Universität Kiel erhält 3,5 Millionen Euro für eine neue Technologie, die frühe Diagnosen von Krankheiten und personalisierte Behandlungsstrategien ermöglicht.
Trotz beeindruckender Fortschritte in der modernen Diagnostik werden Krankheiten oder Therapieansprechen häufig erst dann erkannt, wenn große Veränderungen aufgetreten sind – „der Schaden bereits angerichtet ist“. Kleine Veränderungen in der Biochemie oder im Stoffwechsel hingegen gehen diesen großen Veränderungen häufig voraus, können aber nur schwierig gemessen werden – bei Erkrankungen, aber auch bei der Frage, ob eine Therapie anschlägt oder nicht. Daher ist die Bildgebung dieser Vorgänge ein international stark wachsendes Forschungsfeld, das große Fortschritte für die personalisierte Präzisionsmedizin erwarten lässt.
Eine vielversprechende Methode hierfür basiert auf magnetisch markierten, quantenmechanischen Kontrastmitteln, welche an der Christian-Albrechts-Universität zu Kiel (CAU) auf internationalem Niveau erforscht werden. Um das wissenschaftliche Potenzial dieser Technologie, die sogenannte hyperpolarisierte Magnetresonanztomographie (MRT), für die Anwendung am Menschen zu erforschen, startete die Deutsche Forschungsgemeinschaft (DFG) 2024 eine Ausschreibung. Der Medizinphysiker Professor Jan-Bernd Hövener und sein Team von der Medizinischen Fakultät der CAU haben neben elf weiteren Forschungsgruppen einen Antrag auf Förderung im Rahmen der Großgeräte-Initiative „Klinische Hyperpolarisatoren für die fortgeschrittene Magnetresonanztomographie des Stoffwechsels“ gestellt. Der Antrag aus Kiel hatte laut DFG die höchste Qualität und überzeugte restlos. Die DFG fördert das beantragte „Norddeutsche Zentrum für Hyperpolarisierung – northpole“ mit 3,5 Millionen Euro für fünf Jahre. Die Förderung umfasst die Anschaffung eines klinischen Hyperpolarisators sowie die Implementierung der Methodik in der Sektion Biomedizinische Bildgebung der Klinik für Radiologie und Neuroradiologie am Universitätsklinikums Schleswig-Holstein (UKSH), Campus Kiel, und am Molecular Imaging North Competence Center (MOIN CC), dem Kompetenzzentrum des Landes für Präklinische Bildgebung. Dazu gehören auch die Einrichtung von Arbeitsabläufen, die Qualitätskontrolle und die Entwicklung der Bildgebung.

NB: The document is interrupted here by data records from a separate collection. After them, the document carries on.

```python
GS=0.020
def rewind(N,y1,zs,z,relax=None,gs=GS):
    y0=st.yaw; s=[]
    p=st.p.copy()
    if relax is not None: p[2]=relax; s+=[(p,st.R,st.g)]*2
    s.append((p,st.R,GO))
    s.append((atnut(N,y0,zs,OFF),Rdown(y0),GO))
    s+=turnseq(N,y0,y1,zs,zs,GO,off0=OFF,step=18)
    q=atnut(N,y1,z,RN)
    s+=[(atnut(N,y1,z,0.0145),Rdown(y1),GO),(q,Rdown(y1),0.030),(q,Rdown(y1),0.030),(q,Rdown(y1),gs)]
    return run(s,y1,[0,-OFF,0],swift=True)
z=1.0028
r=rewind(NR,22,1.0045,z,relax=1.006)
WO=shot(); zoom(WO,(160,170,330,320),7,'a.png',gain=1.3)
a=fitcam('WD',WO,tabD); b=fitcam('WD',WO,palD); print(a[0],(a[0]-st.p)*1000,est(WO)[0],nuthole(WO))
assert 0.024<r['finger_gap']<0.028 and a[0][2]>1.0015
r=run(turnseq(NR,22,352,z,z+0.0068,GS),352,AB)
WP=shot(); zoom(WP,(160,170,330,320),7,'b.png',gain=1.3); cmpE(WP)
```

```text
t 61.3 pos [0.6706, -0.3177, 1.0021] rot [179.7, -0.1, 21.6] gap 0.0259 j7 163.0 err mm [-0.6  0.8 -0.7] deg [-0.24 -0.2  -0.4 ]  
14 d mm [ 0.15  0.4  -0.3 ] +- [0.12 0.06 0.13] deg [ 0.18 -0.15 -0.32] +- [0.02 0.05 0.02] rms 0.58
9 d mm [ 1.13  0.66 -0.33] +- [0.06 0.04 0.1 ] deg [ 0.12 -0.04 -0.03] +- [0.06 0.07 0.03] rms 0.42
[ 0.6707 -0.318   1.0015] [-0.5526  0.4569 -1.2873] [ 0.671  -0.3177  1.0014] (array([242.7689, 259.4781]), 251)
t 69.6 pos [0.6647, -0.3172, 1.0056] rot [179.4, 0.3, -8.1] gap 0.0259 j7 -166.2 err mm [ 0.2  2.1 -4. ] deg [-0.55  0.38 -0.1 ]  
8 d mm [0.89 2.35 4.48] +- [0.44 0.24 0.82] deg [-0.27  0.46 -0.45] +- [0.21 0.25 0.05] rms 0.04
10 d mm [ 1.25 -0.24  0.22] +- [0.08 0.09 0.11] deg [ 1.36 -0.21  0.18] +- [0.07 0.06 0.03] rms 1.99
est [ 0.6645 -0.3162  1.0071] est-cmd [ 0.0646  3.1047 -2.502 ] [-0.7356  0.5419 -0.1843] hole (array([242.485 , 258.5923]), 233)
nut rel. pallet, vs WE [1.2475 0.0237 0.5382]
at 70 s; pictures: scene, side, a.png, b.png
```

Ein Quantensprung für Diagnostik und Therapie
„Mit dieser Förderung können wir besondere Kontrastmittel für die Magnetresonanztomographie herstellen. Diese haben ein besonders starkes MRT-Signal, sodass wir Stoffwechselveränderungen bei Krankheiten direkt sehen können. Wir gewinnen damit einen echten Mehrwert in Diagnose und Therapie“, erklärt Hövener, der seit rund 20 Jahren an neuen Bildgebungsmethoden, insbesondere der Magnetresonanztomographie und Hyperpolarisierung, forscht. Seit seinem Ruf an die Uni Kiel 2017 hat er verschiedene Geräte entwickelt und eingeworben, um eine international einzigartige Umgebung für die Bildgebungs- und Hyperpolarisierungsforschung aufzubauen. „Das neue Gerät wird es uns ermöglichen, das Potenzial der Technologie für die Anwendung im Menschen mit unseren internen, nationalen und internationalen Partnern zu erheben.“
Hyperpolarisierung erhöht die Empfindlichkeit im MRT
Das Besondere an der hyperpolarisierten MRT ist, dass damit Stoffwechselprozesse darstellbar sind. „Wir können quasi hinter die Anatomie gucken und molekulare Veränderungen sehen, noch bevor ein makroskopischer Schaden da ist“, erklärt Hövener, der diese Technik auch für Forschungen im Exzellenzcluster „Precision Medicine in Chronic Inflammation“ (PMI) nutzt. Auch hier spielt die Bildgebung eine zentrale Rolle, wie von der DFG hervorgehoben wurde.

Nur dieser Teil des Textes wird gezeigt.